Verastem Enters Critical Trial for a New Pancreatic Cancer Weapon

BOSTON, MA – June 16, 2026 – In the relentless battle against pancreatic cancer, one of the most lethal malignancies, glimmers of progress are measured in milestones. Verastem Oncology just marked a significant one, announcing the first patient has been dosed in a pivotal Phase 2 trial for its investigational drug, VS-7375. This isn't just another clinical trial; it's a registration-directed study, a regulatory signal that this therapy could be on an accelerated path to patients who have precious few options.

The trial, TARGET-D 201, zeroes in on patients with metastatic pancreatic ductal carcinoma (mPDAC) harboring a specific genetic flaw: the KRAS G12D mutation. This move places Verastem at the sharp end of precision oncology, tackling a long-undruggable target that drives a significant portion of these deadly tumors.

A Formidable Foe Meets a Novel Mechanism

To understand the significance of this trial, one must first grasp the grim reality of its target. Pancreatic cancer carries a five-year survival rate of just 3% for metastatic disease. A key culprit behind its aggression and treatment resistance is the KRAS gene. Mutations in KRAS are found in over 90% of pancreatic cancers, and the G12D variant is the most common, present in roughly 40% of all cases. For decades, this mutation was considered "undruggable" due to the protein's smooth, almost featureless structure, which lacked clear pockets for drugs to bind.

Verastem's VS-7375 represents a new wave of attack. It is designed as a dual ON/OFF inhibitor. Most KRAS proteins cycle between an active 'ON' state and an inactive 'OFF' state. Many competing drugs are designed to bind to only one of these states. VS-7375, however, is engineered to bind to both. The strategic rationale is compelling: by blocking the protein in both its active and inactive forms, the drug could achieve a more complete and durable shutdown of the cancer-driving signals. Preclinical data suggests this dual-action approach leads to more profound and sustained tumor regression compared to single-state inhibitors.

“Dosing the first patient in the TARGET-D 201 trial marks an important milestone in the development of VS-7375 for patients with KRAS G12D-mutated metastatic pancreatic cancer, where unmet need remains high,” said Michael Kauffman, M.D., Ph.D., president of development at Verastem Oncology.

Navigating a Crowded and Competitive Field

Verastem is not alone in the hunt for a KRAS G12D inhibitor. The field is a hotbed of biotech innovation, with major players like Mirati/BMS and Revolution Medicines, as well as emerging companies, all vying to crack this lucrative and medically critical target. This competitive pressure makes Verastem's strategy and execution paramount.

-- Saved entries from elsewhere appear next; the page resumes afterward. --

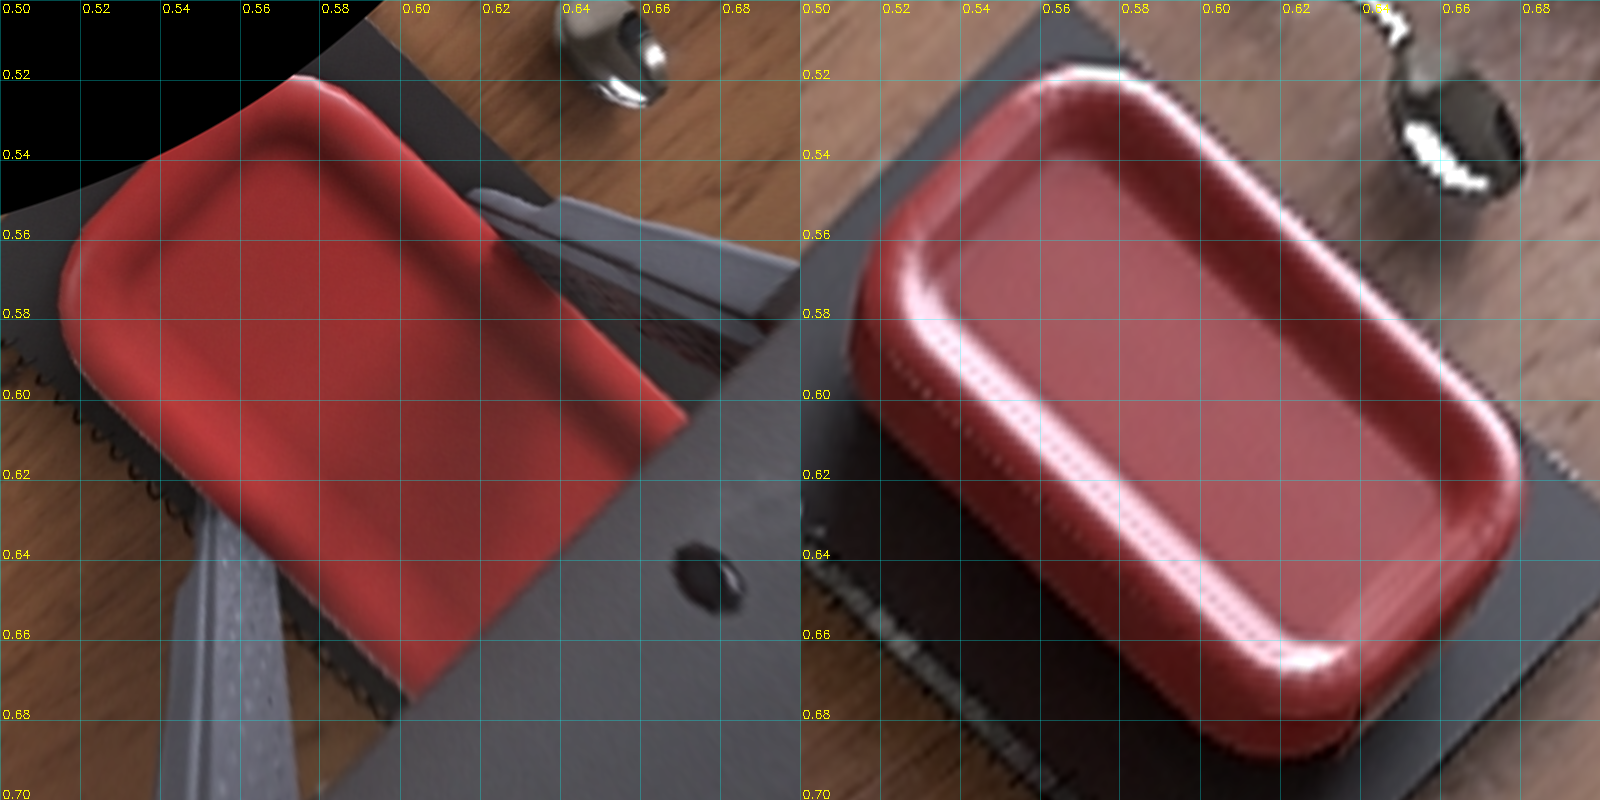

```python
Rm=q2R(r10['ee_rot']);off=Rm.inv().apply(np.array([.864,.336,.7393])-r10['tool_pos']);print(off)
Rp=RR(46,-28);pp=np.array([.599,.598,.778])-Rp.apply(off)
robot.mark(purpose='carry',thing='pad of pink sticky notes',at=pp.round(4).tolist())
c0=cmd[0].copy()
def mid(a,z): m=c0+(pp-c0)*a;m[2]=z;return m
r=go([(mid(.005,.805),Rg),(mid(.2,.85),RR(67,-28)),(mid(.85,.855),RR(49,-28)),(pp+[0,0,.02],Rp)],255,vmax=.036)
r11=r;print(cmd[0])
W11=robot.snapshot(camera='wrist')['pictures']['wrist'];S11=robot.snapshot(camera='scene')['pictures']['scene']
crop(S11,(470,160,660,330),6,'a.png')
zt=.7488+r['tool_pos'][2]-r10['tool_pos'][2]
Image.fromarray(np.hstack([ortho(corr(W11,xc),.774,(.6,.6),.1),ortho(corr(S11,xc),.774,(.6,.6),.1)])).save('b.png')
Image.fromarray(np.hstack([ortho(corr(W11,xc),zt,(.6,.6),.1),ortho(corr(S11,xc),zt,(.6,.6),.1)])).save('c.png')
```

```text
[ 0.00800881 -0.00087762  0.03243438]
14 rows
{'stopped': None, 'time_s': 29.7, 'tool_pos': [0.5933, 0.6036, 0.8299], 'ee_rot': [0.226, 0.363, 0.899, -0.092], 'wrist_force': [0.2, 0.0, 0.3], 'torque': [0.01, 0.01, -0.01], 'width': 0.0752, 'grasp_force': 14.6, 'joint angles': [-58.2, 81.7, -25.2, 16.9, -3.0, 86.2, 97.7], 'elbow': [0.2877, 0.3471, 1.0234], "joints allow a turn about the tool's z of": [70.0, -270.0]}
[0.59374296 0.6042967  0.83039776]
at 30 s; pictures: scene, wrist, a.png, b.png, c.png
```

The company is moving aggressively, with three registration-directed Phase 2 trials for VS-7375 running concurrently in pancreatic, non-small cell lung, and colorectal cancers. This multi-pronged approach diversifies risk and maximizes the potential market for the drug. Further bolstering its position, Verastem has secured FDA Fast Track Designation for VS-7375 in both pancreatic and lung cancer. This designation is more than a procedural perk; it validates the significant unmet need and the drug's potential to address it, enabling more frequent communication with the FDA and eligibility for accelerated approval and rolling review.

This regulatory tailwind is crucial. A 'registration-directed' trial design implies that, should the data be strongly positive, this Phase 2 study could form the primary basis for a marketing application, potentially shaving years off the traditional drug development timeline. For patients with a median survival measured in months, this acceleration is everything.

The Corporate and Clinical Strategy

Executing such an ambitious clinical program requires significant capital. Verastem appears well-positioned, with a reported cash runway into the first half of 2027, bolstered by revenue from its already-marketed drug, AVMAPKI® FAKZYNJA® CO-PACK. The company's strategic acumen is also on display in its partnership with GenFleet Therapeutics, from whom it licensed VS-7375 in January 2025. This deal provided Verastem with a promising, de-risked clinical asset without the time and expense of early-stage discovery.

The TARGET-D 201 trial itself reflects a thoughtful clinical strategy. It will evaluate VS-7375 not only as a monotherapy but also in combination with cetuximab. Furthermore, its exploration in the first-line setting represents a bold push toward a potential chemotherapy-free regimen—a paradigm shift that would be transformative for patient quality of life. As the trial progresses, the entire oncology community will be watching to see if this dual-action inhibitor can finally turn the tide against one of cancer's most challenging mutations.